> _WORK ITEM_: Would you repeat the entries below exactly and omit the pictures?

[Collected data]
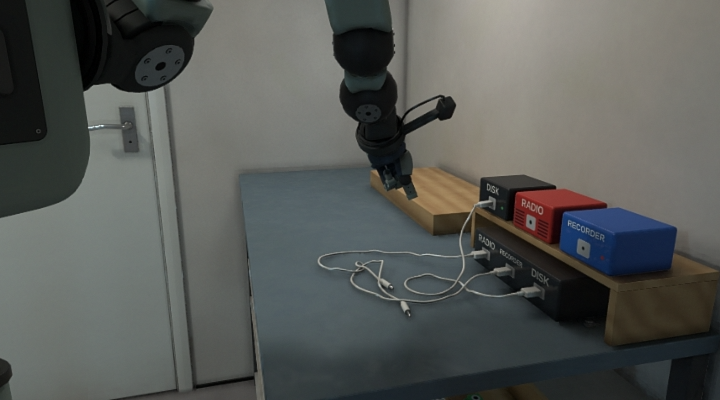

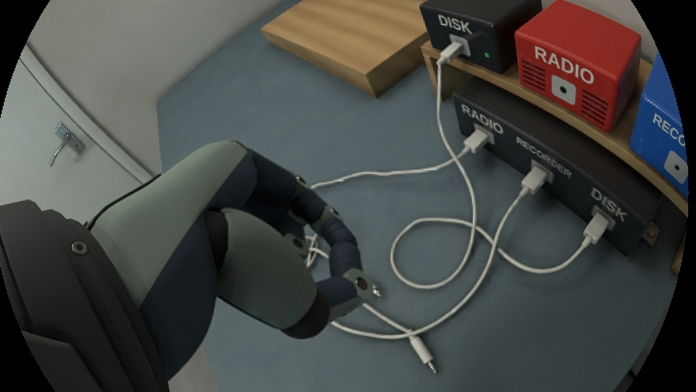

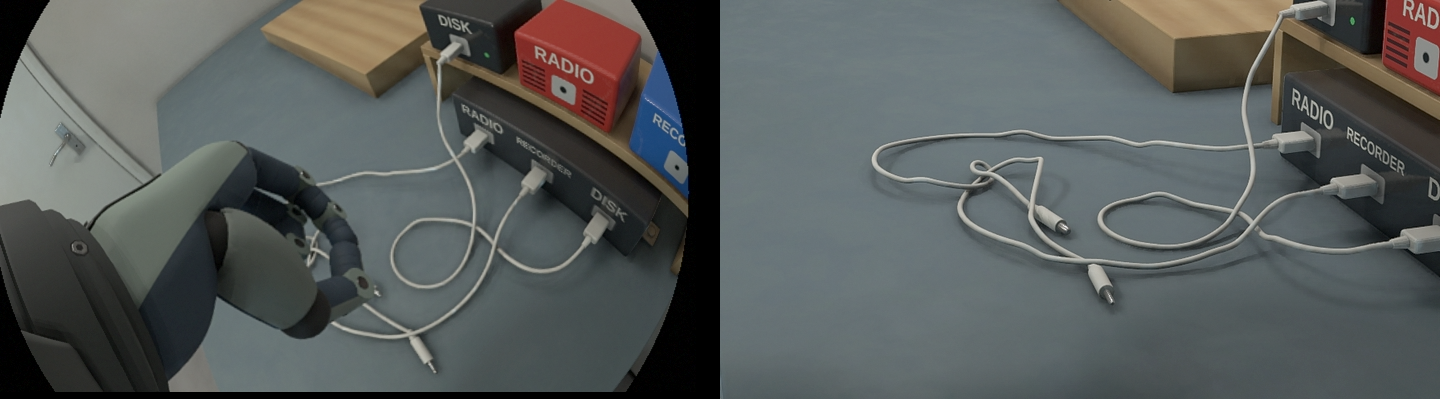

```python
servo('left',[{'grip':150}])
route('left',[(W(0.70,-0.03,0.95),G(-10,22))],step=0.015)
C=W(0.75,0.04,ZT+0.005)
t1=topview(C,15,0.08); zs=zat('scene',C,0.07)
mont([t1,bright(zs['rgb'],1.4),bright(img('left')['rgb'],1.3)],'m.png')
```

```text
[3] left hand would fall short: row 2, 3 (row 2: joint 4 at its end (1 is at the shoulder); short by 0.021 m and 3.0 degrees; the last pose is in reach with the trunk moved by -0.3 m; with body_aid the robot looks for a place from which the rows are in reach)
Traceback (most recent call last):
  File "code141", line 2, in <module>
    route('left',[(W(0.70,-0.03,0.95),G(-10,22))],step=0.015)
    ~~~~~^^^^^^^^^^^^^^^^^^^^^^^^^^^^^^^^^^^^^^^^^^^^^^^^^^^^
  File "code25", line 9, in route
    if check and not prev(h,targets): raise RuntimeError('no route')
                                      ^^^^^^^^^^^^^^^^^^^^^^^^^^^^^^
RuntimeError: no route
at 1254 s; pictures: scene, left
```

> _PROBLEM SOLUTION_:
```python
servo('left',[{'grip':150}])
route('left',[(W(0.70,-0.03,0.95),G(-10,22))],step=0.015)
C=W(0.75,0.04,ZT+0.005)
t1=topview(C,15,0.08); zs=zat('scene',C,0.07)
mont([t1,bright(zs['rgb'],1.4),bright(img('left')['rgb'],1.3)],'m.png')
```

```text
[3] left hand would fall short: row 2, 3 (row 2: joint 4 at its end (1 is at the shoulder); short by 0.021 m and 3.0 degrees; the last pose is in reach with the trunk moved by -0.3 m; with body_aid the robot looks for a place from which the rows are in reach)
Traceback (most recent call last):
  File "code141", line 2, in <module>
    route('left',[(W(0.70,-0.03,0.95),G(-10,22))],step=0.015)
    ~~~~~^^^^^^^^^^^^^^^^^^^^^^^^^^^^^^^^^^^^^^^^^^^^^^^^^^^^
  File "code25", line 9, in route
    if check and not prev(h,targets): raise RuntimeError('no route')
                                      ^^^^^^^^^^^^^^^^^^^^^^^^^^^^^^
RuntimeError: no route
at 1254 s; pictures: scene, left
```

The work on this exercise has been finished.